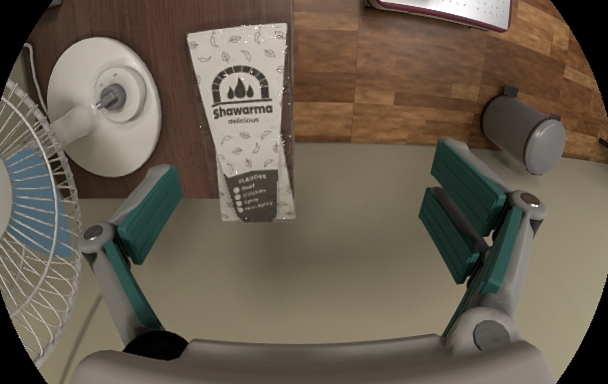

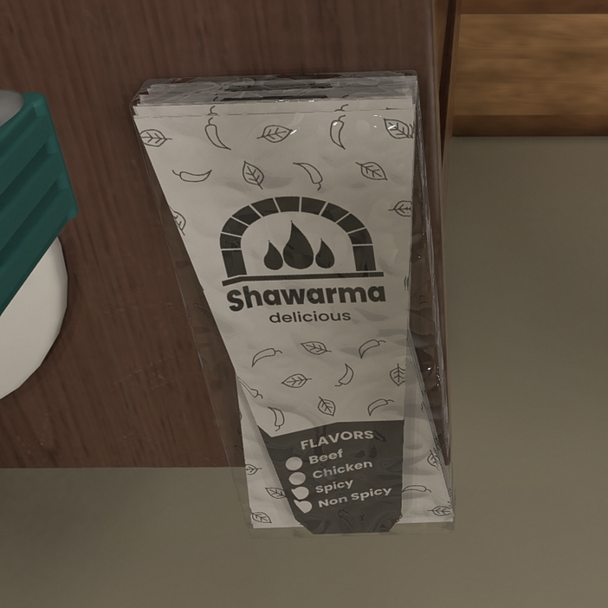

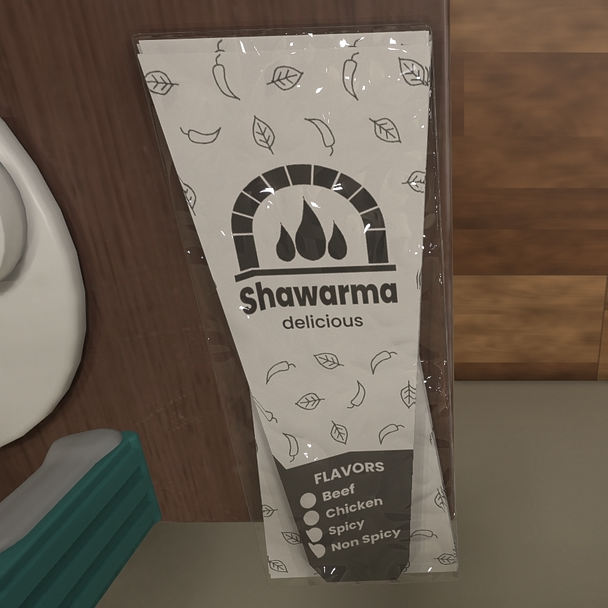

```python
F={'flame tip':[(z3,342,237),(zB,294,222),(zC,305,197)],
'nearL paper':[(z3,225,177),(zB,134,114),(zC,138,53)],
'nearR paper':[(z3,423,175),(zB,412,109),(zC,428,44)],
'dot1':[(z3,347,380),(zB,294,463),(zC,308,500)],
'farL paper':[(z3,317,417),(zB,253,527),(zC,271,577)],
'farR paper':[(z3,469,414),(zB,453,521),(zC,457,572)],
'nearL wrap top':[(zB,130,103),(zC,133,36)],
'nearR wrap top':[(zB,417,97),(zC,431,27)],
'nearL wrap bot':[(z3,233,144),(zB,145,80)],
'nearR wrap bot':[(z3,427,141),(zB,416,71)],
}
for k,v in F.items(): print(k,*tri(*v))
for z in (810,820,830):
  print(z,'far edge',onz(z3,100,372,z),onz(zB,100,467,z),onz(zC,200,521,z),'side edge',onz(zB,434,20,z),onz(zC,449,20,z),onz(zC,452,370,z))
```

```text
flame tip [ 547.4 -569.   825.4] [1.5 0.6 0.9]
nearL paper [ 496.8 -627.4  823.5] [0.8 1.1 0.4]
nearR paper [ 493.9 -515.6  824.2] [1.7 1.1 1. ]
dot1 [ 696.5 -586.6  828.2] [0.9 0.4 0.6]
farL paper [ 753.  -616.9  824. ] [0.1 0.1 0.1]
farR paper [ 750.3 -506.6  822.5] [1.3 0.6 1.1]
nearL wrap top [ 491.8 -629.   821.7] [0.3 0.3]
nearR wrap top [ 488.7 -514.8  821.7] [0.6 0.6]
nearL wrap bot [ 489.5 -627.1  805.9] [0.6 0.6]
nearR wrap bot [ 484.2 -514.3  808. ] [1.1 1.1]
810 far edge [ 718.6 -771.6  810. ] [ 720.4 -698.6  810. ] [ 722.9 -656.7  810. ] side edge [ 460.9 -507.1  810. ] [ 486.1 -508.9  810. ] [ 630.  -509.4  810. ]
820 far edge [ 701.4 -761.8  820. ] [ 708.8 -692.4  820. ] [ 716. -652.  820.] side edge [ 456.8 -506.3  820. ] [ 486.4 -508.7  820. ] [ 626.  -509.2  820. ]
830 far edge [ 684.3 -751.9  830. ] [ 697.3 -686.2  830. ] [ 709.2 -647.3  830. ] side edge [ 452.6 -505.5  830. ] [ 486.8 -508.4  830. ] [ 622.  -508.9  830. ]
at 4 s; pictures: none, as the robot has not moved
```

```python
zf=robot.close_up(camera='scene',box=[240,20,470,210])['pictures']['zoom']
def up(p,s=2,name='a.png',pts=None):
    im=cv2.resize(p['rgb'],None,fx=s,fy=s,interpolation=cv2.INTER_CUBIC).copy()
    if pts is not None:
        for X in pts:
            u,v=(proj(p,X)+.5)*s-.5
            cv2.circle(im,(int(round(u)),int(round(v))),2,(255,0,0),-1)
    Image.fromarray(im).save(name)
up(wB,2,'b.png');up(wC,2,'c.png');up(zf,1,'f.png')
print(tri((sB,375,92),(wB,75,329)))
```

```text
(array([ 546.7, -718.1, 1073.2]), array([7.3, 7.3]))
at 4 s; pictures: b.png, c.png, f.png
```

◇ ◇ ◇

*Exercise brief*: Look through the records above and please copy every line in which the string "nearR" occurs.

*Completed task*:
'nearR paper':[(z3,423,175),(zB,412,109),(zC,428,44)],
'nearR wrap top':[(zB,417,97),(zC,431,27)],
'nearR wrap bot':[(z3,427,141),(zB,416,71)],
nearR paper [ 493.9 -515.6  824.2] [1.7 1.1 1. ]
nearR wrap top [ 488.7 -514.8  821.7] [0.6 0.6]
nearR wrap bot [ 484.2 -514.3  808. ] [1.1 1.1]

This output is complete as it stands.